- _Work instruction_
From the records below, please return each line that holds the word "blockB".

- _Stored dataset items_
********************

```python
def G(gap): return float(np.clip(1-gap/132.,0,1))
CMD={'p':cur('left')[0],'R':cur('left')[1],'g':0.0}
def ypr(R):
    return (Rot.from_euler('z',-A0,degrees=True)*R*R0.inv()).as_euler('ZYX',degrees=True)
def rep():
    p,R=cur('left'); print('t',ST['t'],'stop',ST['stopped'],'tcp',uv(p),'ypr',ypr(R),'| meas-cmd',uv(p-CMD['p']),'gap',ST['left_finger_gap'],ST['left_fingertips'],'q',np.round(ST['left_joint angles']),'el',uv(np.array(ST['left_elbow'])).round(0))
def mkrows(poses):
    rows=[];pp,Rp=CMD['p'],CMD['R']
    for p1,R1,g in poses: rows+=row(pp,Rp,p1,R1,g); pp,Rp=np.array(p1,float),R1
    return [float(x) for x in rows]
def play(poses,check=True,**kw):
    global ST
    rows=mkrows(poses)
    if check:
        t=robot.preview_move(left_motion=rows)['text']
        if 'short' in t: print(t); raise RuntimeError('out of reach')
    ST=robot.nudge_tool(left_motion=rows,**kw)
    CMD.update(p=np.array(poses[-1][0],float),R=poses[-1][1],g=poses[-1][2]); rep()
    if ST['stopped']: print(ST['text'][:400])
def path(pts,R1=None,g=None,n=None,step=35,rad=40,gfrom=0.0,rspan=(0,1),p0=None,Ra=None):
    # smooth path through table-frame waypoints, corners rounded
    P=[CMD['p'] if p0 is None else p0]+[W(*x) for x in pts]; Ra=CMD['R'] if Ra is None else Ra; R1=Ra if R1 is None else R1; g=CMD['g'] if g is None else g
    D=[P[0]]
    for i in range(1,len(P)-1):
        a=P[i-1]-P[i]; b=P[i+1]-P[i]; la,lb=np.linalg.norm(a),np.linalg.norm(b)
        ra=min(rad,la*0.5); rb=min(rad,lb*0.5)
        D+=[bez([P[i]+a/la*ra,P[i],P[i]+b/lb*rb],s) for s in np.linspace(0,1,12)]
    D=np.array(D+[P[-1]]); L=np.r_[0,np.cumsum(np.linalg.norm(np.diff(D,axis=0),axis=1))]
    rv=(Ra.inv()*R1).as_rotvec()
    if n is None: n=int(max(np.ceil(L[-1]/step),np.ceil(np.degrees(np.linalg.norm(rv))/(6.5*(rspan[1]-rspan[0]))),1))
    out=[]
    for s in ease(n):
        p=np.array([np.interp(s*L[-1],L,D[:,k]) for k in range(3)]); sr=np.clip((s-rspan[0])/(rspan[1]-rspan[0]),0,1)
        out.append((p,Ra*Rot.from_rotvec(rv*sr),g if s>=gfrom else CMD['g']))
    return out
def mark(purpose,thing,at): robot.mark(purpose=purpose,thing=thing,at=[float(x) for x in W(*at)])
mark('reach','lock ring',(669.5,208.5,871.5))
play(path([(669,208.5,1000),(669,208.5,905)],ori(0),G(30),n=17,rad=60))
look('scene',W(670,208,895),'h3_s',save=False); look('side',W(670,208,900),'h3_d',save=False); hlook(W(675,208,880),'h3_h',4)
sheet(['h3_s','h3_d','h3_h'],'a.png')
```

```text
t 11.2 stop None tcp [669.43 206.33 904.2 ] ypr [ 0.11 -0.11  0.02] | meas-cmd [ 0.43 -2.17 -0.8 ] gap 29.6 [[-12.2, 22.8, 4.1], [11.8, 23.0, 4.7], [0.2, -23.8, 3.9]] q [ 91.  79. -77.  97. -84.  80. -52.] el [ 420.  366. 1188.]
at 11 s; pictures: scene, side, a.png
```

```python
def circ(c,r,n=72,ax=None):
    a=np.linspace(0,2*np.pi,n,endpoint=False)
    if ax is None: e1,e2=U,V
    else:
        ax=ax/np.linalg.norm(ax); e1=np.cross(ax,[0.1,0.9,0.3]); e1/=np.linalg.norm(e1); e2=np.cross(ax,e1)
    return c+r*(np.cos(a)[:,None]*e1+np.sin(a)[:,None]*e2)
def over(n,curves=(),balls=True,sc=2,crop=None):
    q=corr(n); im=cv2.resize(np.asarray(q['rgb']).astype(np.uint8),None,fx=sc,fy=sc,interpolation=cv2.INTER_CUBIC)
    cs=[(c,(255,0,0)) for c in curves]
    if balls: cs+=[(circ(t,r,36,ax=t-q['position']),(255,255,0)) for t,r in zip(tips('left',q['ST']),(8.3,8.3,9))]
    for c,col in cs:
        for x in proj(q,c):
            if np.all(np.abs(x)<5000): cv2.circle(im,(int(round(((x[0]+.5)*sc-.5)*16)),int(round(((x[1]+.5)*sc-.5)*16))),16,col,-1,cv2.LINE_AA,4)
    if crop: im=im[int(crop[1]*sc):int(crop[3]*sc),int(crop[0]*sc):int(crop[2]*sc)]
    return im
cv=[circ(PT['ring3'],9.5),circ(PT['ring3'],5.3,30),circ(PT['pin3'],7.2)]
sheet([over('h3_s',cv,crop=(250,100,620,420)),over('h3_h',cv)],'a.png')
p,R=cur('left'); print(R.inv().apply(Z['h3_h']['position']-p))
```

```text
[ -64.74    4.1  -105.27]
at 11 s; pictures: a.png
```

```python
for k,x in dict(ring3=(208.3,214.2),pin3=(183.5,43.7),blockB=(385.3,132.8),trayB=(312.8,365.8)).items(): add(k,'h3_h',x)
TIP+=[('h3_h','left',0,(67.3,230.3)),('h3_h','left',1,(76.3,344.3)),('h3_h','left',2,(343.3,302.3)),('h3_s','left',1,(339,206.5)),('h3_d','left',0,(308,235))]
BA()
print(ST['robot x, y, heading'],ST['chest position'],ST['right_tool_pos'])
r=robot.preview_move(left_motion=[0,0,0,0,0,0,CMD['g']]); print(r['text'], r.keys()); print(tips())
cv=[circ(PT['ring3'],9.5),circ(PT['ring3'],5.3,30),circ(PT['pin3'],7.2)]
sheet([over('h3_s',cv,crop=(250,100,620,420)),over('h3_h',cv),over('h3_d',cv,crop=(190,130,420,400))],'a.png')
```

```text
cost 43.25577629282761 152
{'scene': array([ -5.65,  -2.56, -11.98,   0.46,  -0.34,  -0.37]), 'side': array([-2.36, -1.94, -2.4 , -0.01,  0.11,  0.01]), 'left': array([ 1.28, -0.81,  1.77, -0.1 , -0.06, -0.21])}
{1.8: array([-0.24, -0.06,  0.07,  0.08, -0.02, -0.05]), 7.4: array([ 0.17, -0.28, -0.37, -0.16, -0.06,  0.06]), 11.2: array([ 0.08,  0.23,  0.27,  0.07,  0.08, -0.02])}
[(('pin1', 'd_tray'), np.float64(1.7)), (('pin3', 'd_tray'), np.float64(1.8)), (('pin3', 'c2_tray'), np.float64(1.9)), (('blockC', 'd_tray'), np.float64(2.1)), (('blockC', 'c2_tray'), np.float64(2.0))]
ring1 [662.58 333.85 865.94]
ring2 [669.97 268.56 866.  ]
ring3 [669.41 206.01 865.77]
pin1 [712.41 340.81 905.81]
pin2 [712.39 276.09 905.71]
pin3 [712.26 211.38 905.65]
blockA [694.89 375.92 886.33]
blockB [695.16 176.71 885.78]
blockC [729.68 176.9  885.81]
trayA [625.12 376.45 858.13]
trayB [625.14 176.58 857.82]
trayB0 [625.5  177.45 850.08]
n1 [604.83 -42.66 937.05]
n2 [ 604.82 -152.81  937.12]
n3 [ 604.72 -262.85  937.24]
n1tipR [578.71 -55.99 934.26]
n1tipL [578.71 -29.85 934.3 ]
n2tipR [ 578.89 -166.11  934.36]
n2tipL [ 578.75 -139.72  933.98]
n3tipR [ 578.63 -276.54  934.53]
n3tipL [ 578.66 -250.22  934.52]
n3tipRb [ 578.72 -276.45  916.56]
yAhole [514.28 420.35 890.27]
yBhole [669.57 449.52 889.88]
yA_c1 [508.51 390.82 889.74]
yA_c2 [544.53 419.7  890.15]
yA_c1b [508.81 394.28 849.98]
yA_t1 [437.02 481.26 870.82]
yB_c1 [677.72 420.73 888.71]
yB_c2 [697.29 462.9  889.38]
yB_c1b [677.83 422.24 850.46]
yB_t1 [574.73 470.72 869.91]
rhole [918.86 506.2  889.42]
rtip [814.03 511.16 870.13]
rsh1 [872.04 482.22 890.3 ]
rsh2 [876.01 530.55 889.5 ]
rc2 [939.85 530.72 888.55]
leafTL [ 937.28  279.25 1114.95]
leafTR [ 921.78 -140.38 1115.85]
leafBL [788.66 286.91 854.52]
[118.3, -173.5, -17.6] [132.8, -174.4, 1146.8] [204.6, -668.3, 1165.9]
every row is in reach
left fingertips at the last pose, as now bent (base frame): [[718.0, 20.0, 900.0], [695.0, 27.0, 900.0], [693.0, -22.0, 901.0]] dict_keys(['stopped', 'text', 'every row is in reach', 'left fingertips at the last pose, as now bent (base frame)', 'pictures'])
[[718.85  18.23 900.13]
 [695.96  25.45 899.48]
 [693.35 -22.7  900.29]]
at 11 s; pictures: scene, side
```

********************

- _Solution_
for k,x in dict(ring3=(208.3,214.2),pin3=(183.5,43.7),blockB=(385.3,132.8),trayB=(312.8,365.8)).items(): add(k,'h3_h',x)
blockB [695.16 176.71 885.78]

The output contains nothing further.